The band’s name is ‘family’ in Danish or something? And “DomusMysterium” is ‘the mystery house’ in Latin I guess. So, are you a normal family guy or a mysterious black metal one?

Yes, “slægt” means something along the lines of “lineage/heritage/bloodline” in Danish. And “Domus Mysterium” is my weak, Latin translation of the phrase “the house of mystery”. I got that idea/concept from a Leonard Cohen song called “Seems So Long Ago, Nancy”. I am neither of those things you mention. I am me.

Your debut in 2015 ‘Ildsvanger”, despite the fact that it was a very strong one, it wasn’t enough for your breakthrough. Would you change anything to promote it even better or it just wasn’t the right time for Slægt yet?

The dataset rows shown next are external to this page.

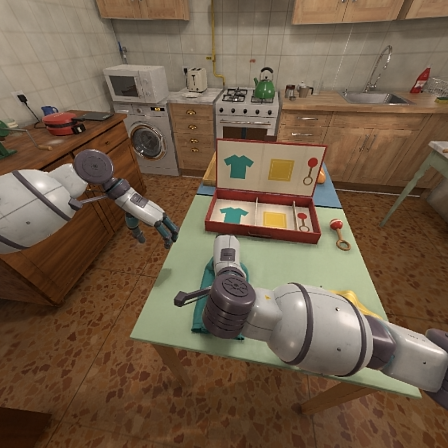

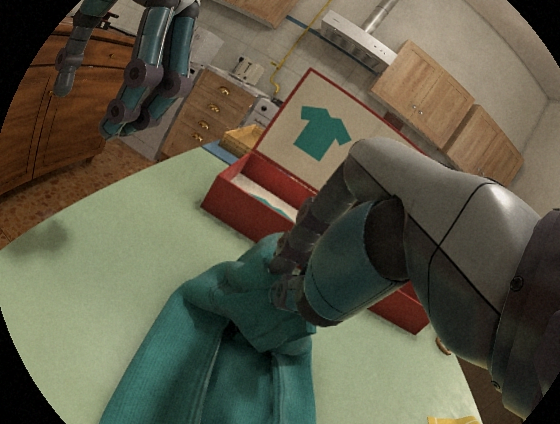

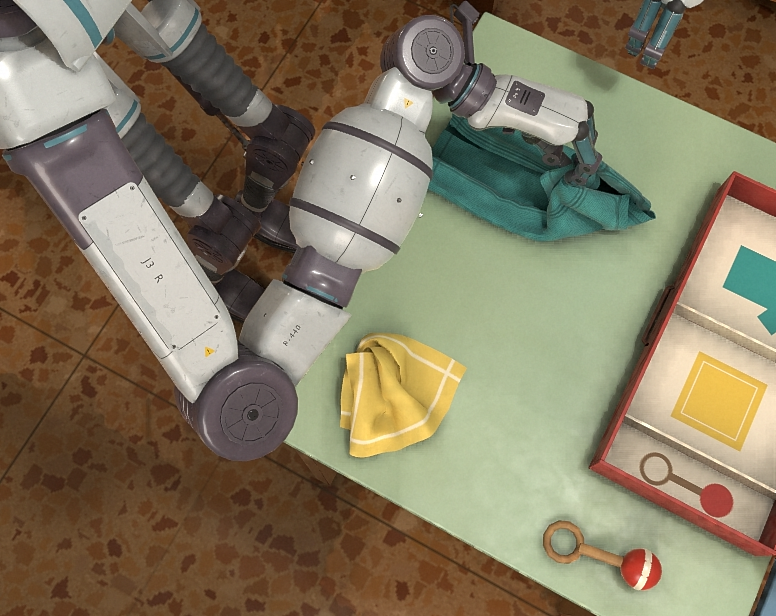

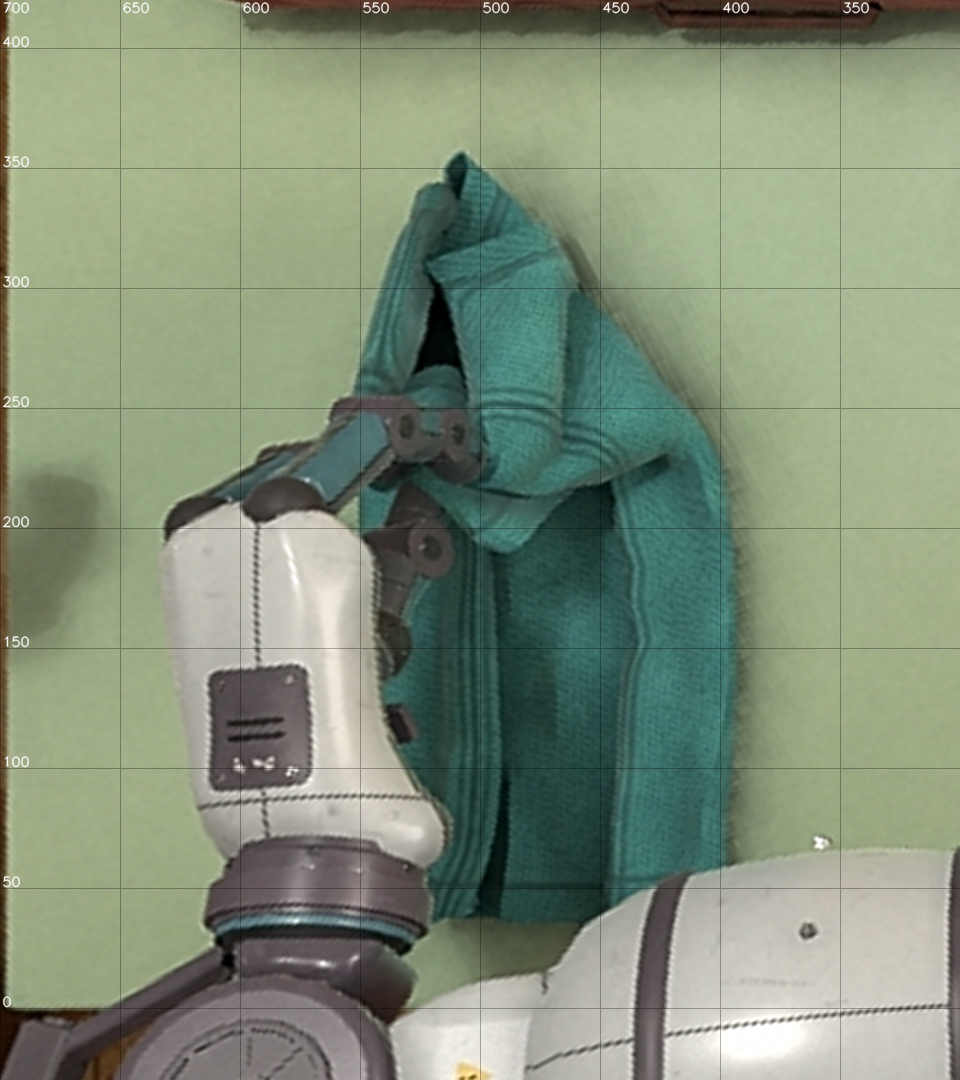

No, I wouldn’t change anything. As said in my first answer, those songs had to be captured the way they did, and come out at the time they did. I don’t think it would have been a good thing if it had “exploded” at that time; I wasn’t ready. But it was an important step, because it helped me progress as a songwriter, and it gave me valuable experiences related to recording and releasing musick. Without that album, you and I wouldn’t have this exchange of words.

Your EP,on the other hand,most likely helped you gain more popularity and possibly a good contract with Ván Records. Tell us more about ‘Beautiful And Damned’ .

“Beautiful and Damned” was our first effort as a “real” band, although most of the songwriting duties still were mine. It was initially thought of as a promo release of some sort. We had thought of recording the newest songs we had at hand and then send the recordings to labels in hopes of a deal or similar, to record a full length. Which we did, but people told us it was too good to re-record or not release. So we chose to release it as an EP.

Your sound is unique even though you can hear a lot of influences, varying from Black Metal and Dissection, to classic N.W.O.B.H.M. and Angel Witch, to more melodic stuff. Which are your main musical influences? How would you describe your sound?

My personal, main, musical influences are too numerous to mention here, but I prefer musick that has a sense of melody, edge and personality, and if I can sense that it emanated from a place far away or that it doesn’t deal with mundane matters, then I find it all the more pleasing. The artists you mention there are high on my list, but I don’t limit myself to metal, or to musick only. Whatever makes me feel something strongly, I take with me, and one day it may come out in one way or another. I think the best way to describe Slægts sound is to call it BLACK HEAVY METAL. Because in essence, we play rock musick in the heavy metal style, but our sense of feeling, atmosphere, and intention is taken from the realm of black metal.

How easy is to filter all these elements and add your own personal stigma?

Good question. I don’t think this part of creating should be the one where you are the most aware. You should just let it flow, explode and grow. Then in the aftermath, you can look at the debris and take with you whatever remnants you find the most fascinating, important or inspirational. That’s how I see it at least. I don’t try to think too much about what it is I am creating, but I am always very aware of the fact, that it has to be good enough. It doesn’t matter if it will sell, if people will like it or “get it”, or anything like that. We only ask ourselves “is this good enough?”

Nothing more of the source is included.